Prussia gained the southern parts of Swedish Pomerania in 1720,[32]: 341–343  invaded and annexed Pomerelia from Poland in 1772 and 1793, and gained the remainder of Swedish Pomerania in 1815, after the Napoleonic Wars.[32]: 363, 364  The former Brandenburg-Prussian Pomerania and the former Swedish parts were reorganized into the Prussian Province of Pomerania,[32]: 366  while Pomerelia was made part of the Province of West Prussia. With Prussia, both provinces joined the newly constituted German Empire in 1871. Under German rule, the Polish minority suffered discrimination and oppressive measures aimed at eradicating its culture.

Following the German Empire's defeat in World War I, however, Pomorze Gdańskie/Pomerelia was returned to the rebuilt Polish state as part of the so-called Polish Corridor), while German-majority Gdansk/Danzig was transformed into the independent Free City of Danzig. In 1938 Germany's Province of Pomerania was expanded to include northern parts of the former Province of Posen–West Prussia, and in late 1939 the annexed Pomorze Gdańskie/Polish Corridor became part of the wartime Reichsgau Danzig-West Prussia. The Nazis deported the Pomeranian Jews to a reservation near Lublin[33] in Pomerelia. The Polish population suffered heavily during the Nazi oppression; more than 40,000 died in executions, death camps, prisons and forced labour, primarily those who were teachers, businessmen, priests, politicians, former army officers, and civil servants.[34] Thousands of Poles and Kashubians suffered deportation, their homes taken over by the German military and civil servants, as well as some Baltic Germans resettled there between 1940 and 1943.
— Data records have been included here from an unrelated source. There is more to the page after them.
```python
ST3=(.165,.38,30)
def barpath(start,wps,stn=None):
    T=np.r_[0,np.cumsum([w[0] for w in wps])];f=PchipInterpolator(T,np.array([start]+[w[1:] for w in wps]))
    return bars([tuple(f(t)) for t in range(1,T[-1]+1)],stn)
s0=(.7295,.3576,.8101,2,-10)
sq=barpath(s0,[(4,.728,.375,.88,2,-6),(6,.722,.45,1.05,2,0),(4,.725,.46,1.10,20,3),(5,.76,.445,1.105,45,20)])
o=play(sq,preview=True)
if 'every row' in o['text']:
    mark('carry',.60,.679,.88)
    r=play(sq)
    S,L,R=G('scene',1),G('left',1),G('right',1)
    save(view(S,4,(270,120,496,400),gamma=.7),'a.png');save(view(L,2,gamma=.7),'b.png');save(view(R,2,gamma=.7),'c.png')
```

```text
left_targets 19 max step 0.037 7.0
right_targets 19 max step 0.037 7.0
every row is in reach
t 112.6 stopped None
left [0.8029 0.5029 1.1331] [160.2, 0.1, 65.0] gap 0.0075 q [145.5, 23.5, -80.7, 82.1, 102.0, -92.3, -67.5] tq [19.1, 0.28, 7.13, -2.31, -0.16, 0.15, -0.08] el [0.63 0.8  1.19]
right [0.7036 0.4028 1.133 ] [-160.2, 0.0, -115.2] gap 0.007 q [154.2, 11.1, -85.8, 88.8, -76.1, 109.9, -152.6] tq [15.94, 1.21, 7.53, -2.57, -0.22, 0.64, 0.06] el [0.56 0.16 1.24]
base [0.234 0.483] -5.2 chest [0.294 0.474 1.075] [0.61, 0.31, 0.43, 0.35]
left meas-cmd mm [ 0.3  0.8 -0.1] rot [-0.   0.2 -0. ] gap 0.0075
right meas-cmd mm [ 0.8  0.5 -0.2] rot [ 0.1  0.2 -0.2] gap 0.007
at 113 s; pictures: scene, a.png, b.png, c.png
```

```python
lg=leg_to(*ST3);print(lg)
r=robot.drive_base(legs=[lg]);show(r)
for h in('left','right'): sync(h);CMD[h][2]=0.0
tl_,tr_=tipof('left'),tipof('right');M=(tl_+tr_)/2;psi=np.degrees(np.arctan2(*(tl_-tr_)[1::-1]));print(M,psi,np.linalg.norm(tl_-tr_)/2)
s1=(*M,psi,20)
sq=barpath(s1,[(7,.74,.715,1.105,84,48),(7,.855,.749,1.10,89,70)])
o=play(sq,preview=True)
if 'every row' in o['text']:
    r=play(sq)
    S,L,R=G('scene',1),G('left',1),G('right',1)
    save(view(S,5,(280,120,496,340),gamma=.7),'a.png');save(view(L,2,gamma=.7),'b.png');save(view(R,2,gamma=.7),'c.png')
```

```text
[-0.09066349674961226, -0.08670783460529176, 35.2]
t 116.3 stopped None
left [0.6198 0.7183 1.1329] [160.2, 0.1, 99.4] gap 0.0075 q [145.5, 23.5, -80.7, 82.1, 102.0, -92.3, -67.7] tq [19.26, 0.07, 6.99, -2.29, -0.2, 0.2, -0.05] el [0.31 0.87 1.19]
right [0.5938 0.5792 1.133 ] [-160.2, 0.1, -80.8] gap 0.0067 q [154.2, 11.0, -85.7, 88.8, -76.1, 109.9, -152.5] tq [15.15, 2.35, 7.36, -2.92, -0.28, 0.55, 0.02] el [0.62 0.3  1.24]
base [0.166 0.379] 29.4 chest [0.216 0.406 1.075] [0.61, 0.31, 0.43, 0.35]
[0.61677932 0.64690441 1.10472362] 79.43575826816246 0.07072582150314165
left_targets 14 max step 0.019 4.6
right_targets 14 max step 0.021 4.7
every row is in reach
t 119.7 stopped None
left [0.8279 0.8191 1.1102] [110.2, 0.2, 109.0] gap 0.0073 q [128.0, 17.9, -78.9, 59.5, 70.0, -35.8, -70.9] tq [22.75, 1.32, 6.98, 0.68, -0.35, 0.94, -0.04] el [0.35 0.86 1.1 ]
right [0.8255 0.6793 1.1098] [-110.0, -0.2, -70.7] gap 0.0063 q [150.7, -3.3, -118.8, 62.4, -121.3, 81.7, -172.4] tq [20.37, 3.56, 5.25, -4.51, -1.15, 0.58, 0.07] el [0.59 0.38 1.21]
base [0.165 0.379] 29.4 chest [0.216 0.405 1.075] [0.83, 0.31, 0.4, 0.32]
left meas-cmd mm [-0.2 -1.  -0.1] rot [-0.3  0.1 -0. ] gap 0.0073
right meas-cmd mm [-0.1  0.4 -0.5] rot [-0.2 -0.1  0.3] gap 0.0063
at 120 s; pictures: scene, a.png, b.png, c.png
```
After Nazi Germany's defeat in World War II, the German–Polish border was shifted west to the Oder–Neisse line,[35] and all of Pomerania was in the Soviet Occupation Zone.[32]: 512–515 [36]: 373ff  The German inhabitants of the former eastern territories of Germany and Poles of German ethnicity from Pomerelia were expelled. Between 1945 and 1948, millions of ethnic Germans (Volksdeutsche) and German citizens (Reichsdeutsche), were removed from former German territory now governed by Poland and other Eastern European countries. Many German civilians were sent to internment and labor camps where they were used as forced labor as part of German reparations to countries in Eastern Europe. The death toll attributable to the flight and expulsions is disputed, with low-range estimates in the hundreds of thousands (see: Flight and Expulsion of Germans 1944-1950). The area was resettled primarily with Poles of Polish ethnicity, (some themselves expellees from former eastern Poland) and some Poles of Ukrainian ethnicity (resettled under Operation Vistula) and few Polish Jews.[36]: 381ff [37][38] Most of Hither or Western Pomerania (Vorpommern) remained in Germany, and most of the expelled Pomeranians found refuge there, later many moved on to other German regions and abroad. Today German Hither Pomerania forms the eastern part of the state of Mecklenburg-Vorpommern, while the Polish part is divided mainly between the West Pomeranian, Pomeranian voivodeships, with their capitals in Szczecin and Gdańsk. During the 1980s, the Solidarity and Die Wende ("the change") movements overthrew the Communist regimes implemented during the post-war era; since then, Pomerania is democratically governed.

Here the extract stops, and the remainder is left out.